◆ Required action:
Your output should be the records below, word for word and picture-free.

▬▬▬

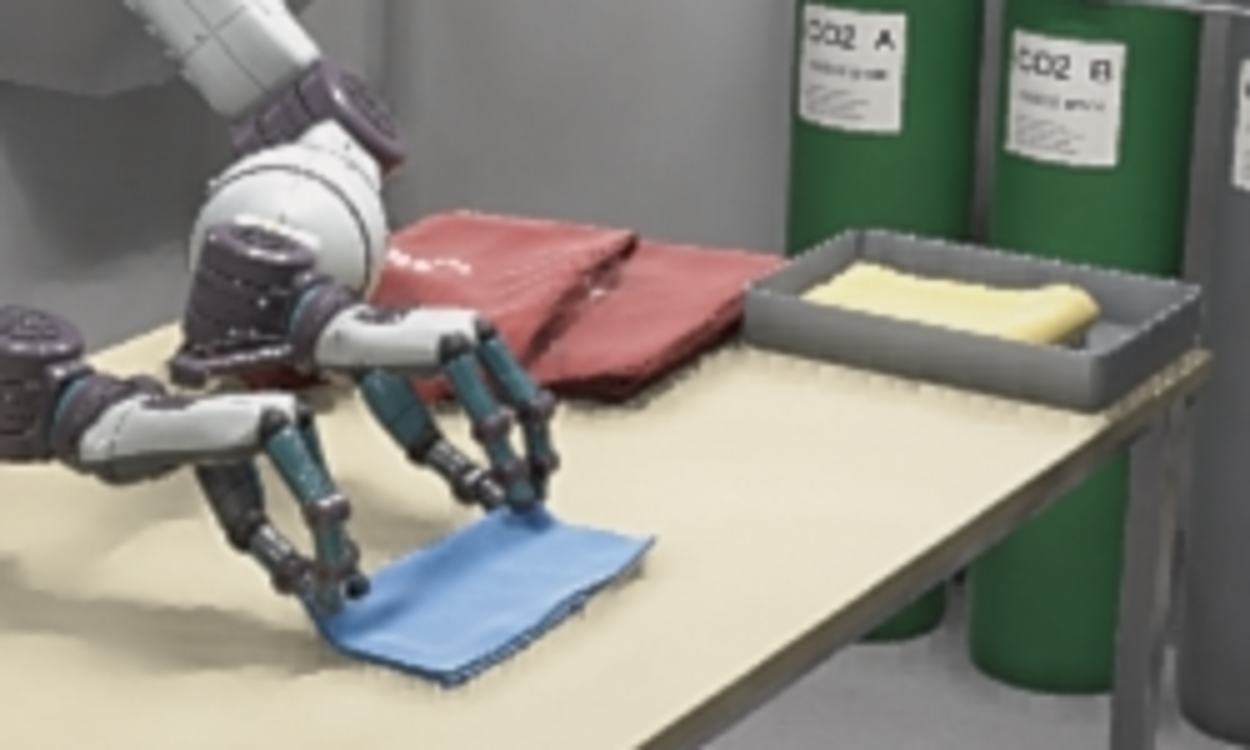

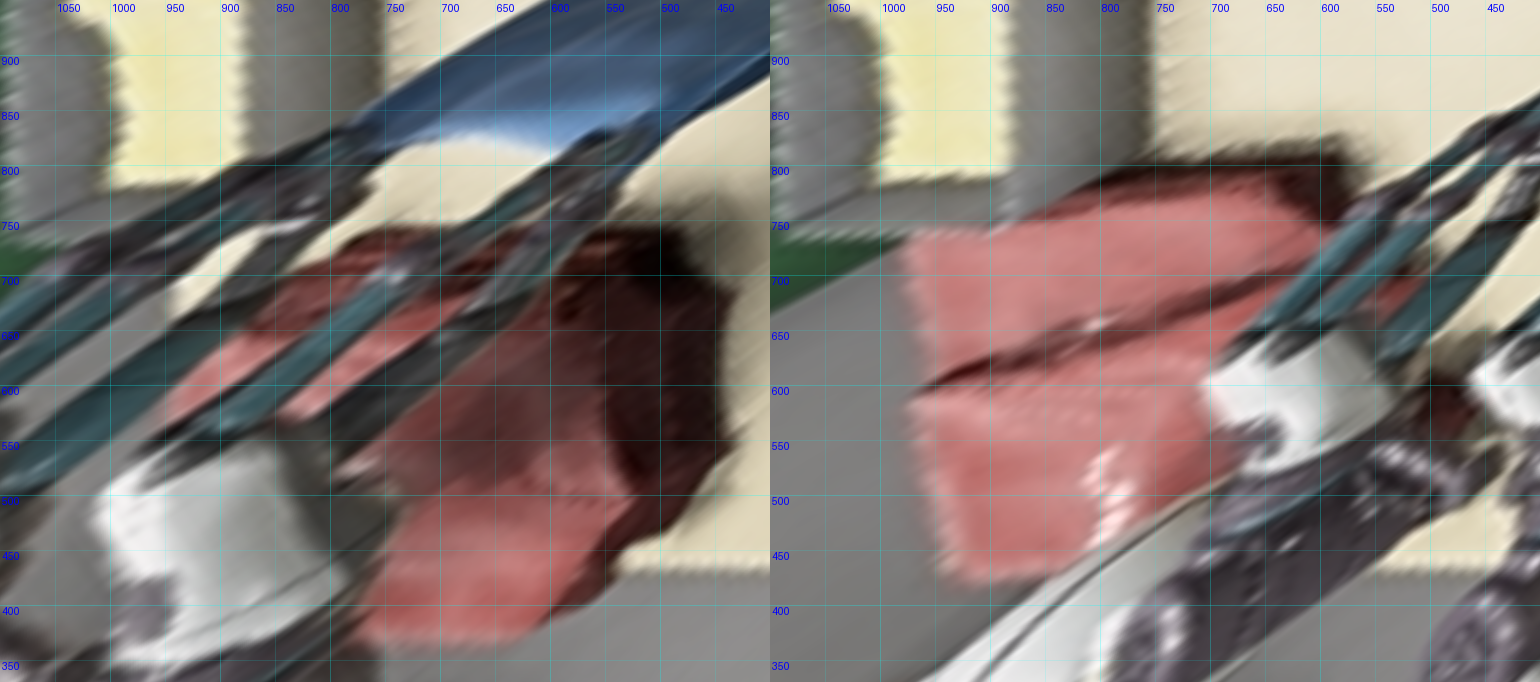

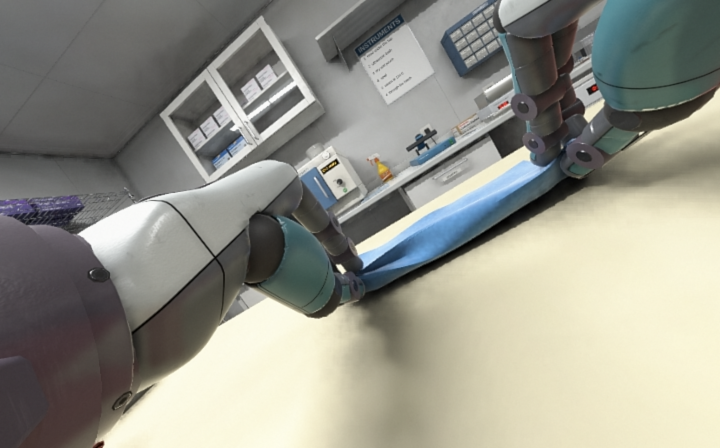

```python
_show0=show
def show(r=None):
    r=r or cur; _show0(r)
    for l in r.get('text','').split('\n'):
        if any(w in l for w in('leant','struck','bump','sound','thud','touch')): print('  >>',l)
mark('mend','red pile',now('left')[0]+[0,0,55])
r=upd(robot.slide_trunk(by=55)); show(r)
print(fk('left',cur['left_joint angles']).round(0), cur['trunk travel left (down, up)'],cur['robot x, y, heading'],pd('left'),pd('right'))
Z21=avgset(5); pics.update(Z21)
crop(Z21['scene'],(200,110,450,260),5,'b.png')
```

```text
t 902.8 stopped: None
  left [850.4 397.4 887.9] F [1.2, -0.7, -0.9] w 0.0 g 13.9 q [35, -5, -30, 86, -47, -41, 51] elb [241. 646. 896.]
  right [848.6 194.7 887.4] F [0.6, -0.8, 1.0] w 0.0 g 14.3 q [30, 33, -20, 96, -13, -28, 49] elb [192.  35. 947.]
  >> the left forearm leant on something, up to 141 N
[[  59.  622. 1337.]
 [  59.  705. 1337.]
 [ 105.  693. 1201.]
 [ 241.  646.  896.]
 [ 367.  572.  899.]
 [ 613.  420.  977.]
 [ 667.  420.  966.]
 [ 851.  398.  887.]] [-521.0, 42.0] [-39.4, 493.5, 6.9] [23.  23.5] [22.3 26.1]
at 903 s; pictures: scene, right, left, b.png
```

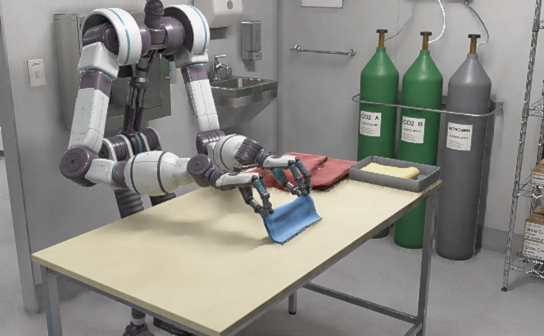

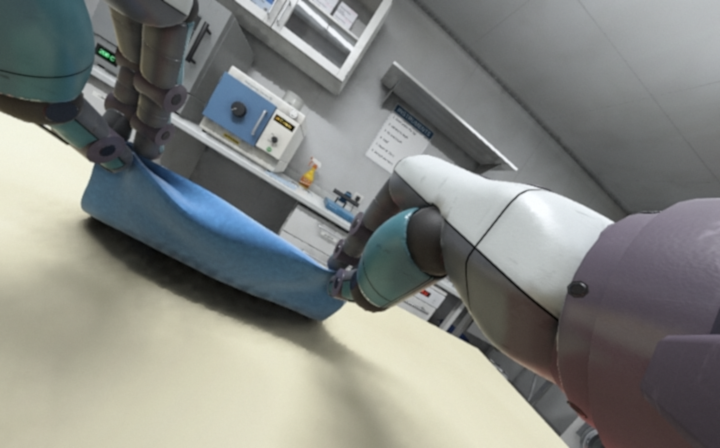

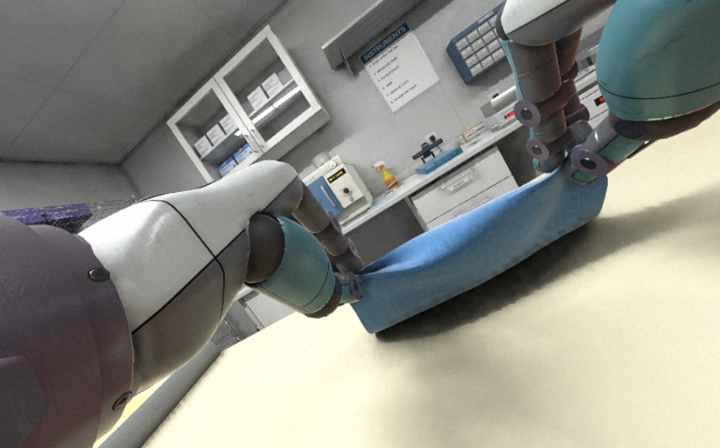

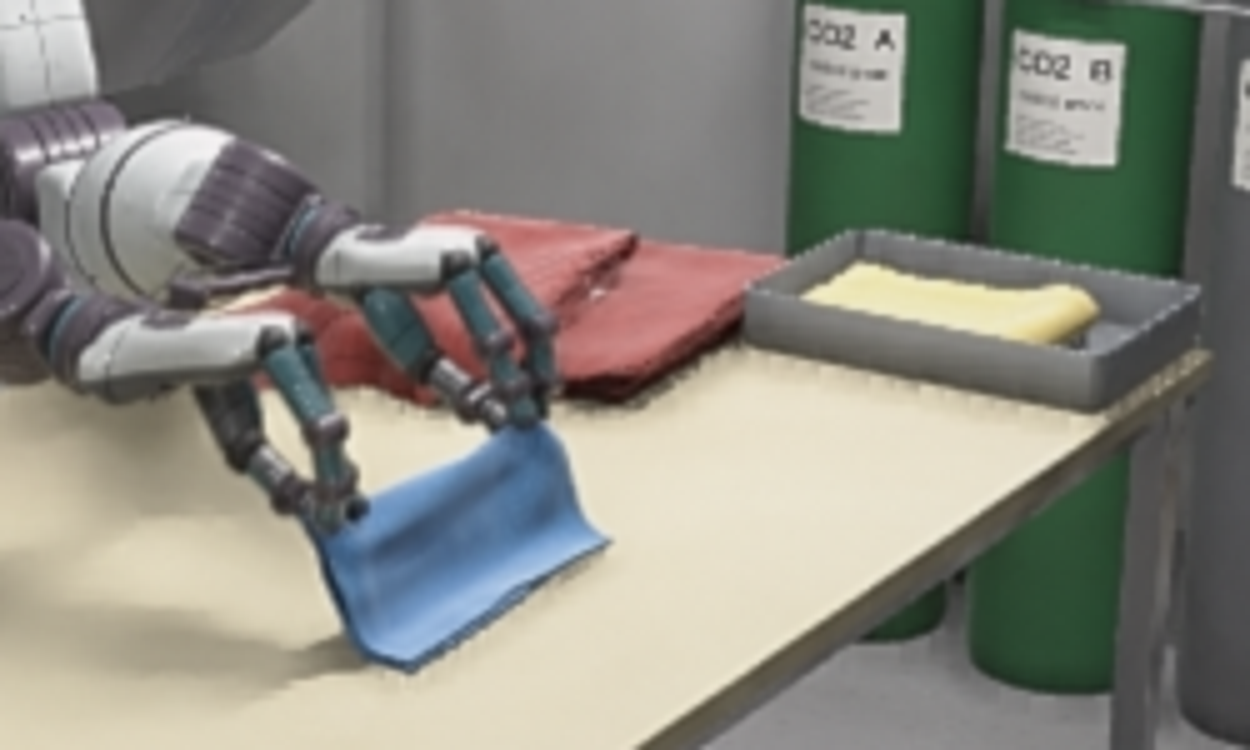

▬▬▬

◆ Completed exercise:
```python
_show0=show
def show(r=None):
    r=r or cur; _show0(r)
    for l in r.get('text','').split('\n'):
        if any(w in l for w in('leant','struck','bump','sound','thud','touch')): print('  >>',l)
mark('mend','red pile',now('left')[0]+[0,0,55])
r=upd(robot.slide_trunk(by=55)); show(r)
print(fk('left',cur['left_joint angles']).round(0), cur['trunk travel left (down, up)'],cur['robot x, y, heading'],pd('left'),pd('right'))
Z21=avgset(5); pics.update(Z21)
crop(Z21['scene'],(200,110,450,260),5,'b.png')
```

```text
t 902.8 stopped: None
  left [850.4 397.4 887.9] F [1.2, -0.7, -0.9] w 0.0 g 13.9 q [35, -5, -30, 86, -47, -41, 51] elb [241. 646. 896.]
  right [848.6 194.7 887.4] F [0.6, -0.8, 1.0] w 0.0 g 14.3 q [30, 33, -20, 96, -13, -28, 49] elb [192.  35. 947.]
  >> the left forearm leant on something, up to 141 N
[[  59.  622. 1337.]
 [  59.  705. 1337.]
 [ 105.  693. 1201.]
 [ 241.  646.  896.]
 [ 367.  572.  899.]
 [ 613.  420.  977.]
 [ 667.  420.  966.]
 [ 851.  398.  887.]] [-521.0, 42.0] [-39.4, 493.5, 6.9] [23.  23.5] [22.3 26.1]
at 903 s; pictures: scene, right, left, b.png
```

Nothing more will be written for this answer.